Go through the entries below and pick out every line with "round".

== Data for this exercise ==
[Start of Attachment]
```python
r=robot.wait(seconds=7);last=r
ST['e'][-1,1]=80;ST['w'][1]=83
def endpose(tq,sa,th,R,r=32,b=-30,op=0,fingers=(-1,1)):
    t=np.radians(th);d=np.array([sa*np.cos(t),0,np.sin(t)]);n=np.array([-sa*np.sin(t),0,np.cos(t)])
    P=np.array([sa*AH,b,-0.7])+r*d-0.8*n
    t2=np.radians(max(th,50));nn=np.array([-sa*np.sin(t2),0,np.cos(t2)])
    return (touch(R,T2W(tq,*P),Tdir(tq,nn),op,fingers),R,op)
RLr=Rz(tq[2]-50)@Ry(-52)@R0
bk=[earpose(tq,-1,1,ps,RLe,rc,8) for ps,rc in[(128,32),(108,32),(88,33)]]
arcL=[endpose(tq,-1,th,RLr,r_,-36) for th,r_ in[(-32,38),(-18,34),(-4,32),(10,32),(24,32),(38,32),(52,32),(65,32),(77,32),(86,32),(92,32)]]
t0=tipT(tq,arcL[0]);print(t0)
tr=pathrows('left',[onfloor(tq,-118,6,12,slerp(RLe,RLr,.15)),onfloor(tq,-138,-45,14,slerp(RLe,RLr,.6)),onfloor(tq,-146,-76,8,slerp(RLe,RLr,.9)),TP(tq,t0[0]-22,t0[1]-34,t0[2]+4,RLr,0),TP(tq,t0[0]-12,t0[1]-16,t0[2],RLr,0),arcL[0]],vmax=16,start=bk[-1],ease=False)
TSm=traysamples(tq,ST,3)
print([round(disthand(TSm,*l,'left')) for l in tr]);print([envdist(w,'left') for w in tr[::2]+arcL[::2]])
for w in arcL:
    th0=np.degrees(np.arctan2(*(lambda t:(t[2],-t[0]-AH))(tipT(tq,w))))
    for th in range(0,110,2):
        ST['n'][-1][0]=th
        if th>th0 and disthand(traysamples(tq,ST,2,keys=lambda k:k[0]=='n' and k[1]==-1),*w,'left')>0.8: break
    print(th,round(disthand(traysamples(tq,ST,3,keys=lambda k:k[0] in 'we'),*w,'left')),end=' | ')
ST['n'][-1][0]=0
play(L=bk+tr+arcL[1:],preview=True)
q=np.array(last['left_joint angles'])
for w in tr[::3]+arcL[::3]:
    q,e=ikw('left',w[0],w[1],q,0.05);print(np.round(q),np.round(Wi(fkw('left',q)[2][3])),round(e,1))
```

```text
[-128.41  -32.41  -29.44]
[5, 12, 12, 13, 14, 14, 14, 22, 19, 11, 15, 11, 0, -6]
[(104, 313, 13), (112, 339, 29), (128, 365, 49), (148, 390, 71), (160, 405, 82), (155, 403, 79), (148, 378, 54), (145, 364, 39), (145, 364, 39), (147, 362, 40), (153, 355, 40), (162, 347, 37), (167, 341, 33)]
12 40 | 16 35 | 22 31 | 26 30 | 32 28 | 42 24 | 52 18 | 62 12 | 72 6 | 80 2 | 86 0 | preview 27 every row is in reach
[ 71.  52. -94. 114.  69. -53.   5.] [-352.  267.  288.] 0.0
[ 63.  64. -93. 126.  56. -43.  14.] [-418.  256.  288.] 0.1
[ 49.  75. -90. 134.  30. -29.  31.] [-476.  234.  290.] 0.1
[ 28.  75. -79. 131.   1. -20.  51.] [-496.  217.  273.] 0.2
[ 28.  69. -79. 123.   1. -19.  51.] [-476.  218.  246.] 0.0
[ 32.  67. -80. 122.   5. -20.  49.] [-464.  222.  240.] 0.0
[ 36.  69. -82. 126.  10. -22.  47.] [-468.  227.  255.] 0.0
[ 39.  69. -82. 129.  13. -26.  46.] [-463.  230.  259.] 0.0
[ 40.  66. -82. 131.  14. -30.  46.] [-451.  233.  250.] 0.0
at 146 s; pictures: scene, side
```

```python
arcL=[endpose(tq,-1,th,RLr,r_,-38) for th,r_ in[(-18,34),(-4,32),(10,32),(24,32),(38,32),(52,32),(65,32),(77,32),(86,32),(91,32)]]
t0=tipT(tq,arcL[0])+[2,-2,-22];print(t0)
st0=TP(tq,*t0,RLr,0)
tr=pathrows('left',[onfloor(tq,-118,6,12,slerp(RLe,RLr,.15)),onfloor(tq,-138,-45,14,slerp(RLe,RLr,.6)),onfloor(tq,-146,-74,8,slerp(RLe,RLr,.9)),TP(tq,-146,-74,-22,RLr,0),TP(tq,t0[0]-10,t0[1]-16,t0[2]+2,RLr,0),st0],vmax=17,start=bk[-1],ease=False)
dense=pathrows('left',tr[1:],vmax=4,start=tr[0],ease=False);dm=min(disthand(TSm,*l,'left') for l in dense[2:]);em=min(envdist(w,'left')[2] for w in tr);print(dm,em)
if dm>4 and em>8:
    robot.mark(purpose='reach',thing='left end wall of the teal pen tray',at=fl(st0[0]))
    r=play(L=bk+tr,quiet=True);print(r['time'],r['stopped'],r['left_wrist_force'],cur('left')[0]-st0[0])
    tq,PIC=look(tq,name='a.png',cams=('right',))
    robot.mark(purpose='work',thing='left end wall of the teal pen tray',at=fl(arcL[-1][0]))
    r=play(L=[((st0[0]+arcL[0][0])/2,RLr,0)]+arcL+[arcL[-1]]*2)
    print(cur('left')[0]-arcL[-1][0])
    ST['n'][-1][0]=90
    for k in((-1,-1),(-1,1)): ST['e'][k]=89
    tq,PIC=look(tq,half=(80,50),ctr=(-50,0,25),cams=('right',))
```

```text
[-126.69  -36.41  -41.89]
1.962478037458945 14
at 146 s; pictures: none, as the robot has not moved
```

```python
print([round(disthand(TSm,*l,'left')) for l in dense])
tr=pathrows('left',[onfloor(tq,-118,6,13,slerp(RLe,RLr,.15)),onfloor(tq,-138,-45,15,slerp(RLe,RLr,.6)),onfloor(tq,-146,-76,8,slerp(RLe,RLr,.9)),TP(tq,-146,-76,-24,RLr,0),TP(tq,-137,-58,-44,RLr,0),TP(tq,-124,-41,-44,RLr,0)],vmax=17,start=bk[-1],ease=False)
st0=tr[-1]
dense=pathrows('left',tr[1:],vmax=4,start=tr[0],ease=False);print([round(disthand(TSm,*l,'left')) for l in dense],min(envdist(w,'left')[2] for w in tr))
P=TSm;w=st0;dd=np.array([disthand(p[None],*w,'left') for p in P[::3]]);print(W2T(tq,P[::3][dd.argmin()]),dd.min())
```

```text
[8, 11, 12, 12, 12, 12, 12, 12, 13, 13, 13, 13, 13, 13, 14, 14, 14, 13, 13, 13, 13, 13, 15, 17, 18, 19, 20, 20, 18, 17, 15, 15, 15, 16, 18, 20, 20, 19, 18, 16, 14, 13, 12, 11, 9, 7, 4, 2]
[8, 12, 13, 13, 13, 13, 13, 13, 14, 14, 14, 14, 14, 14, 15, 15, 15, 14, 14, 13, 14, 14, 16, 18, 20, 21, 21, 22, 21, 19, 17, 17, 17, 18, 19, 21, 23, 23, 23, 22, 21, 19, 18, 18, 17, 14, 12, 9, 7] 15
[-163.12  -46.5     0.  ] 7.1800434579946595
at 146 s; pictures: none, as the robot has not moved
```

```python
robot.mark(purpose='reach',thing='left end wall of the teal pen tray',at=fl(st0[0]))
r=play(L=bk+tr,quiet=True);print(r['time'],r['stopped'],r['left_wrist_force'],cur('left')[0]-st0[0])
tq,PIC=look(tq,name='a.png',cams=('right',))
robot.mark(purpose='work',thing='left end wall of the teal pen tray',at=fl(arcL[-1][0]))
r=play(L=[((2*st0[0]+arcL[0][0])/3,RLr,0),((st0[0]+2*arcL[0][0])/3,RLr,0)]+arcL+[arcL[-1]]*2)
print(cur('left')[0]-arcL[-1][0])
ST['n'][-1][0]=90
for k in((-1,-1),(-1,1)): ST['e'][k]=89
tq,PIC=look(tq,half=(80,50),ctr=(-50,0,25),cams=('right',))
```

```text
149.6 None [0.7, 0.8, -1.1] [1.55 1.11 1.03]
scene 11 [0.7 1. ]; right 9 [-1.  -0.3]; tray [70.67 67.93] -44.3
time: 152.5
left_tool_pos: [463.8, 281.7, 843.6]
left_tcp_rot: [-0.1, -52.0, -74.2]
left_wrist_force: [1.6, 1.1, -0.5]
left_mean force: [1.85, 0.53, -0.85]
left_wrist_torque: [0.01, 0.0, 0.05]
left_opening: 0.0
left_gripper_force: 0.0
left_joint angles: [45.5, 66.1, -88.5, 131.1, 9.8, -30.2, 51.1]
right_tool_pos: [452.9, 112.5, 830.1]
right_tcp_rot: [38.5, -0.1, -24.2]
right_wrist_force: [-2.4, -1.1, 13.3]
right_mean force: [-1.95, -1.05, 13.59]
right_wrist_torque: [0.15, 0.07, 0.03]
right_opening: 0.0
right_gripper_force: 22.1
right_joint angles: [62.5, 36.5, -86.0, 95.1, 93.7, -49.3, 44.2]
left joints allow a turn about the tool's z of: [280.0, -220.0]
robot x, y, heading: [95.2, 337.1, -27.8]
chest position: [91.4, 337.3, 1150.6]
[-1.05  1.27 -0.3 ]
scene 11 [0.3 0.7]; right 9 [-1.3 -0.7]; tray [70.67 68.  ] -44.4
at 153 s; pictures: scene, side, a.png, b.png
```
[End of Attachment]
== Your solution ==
print([round(disthand(TSm,*l,'left')) for l in tr]);print([envdist(w,'left') for w in tr[::2]+arcL[::2]])
    print(th,round(disthand(traysamples(tq,ST,3,keys=lambda k:k[0] in 'we'),*w,'left')),end=' | ')
    q,e=ikw('left',w[0],w[1],q,0.05);print(np.round(q),np.round(Wi(fkw('left',q)[2][3])),round(e,1))
print([round(disthand(TSm,*l,'left')) for l in dense])
dense=pathrows('left',tr[1:],vmax=4,start=tr[0],ease=False);print([round(disthand(TSm,*l,'left')) for l in dense],min(envdist(w,'left')[2] for w in tr))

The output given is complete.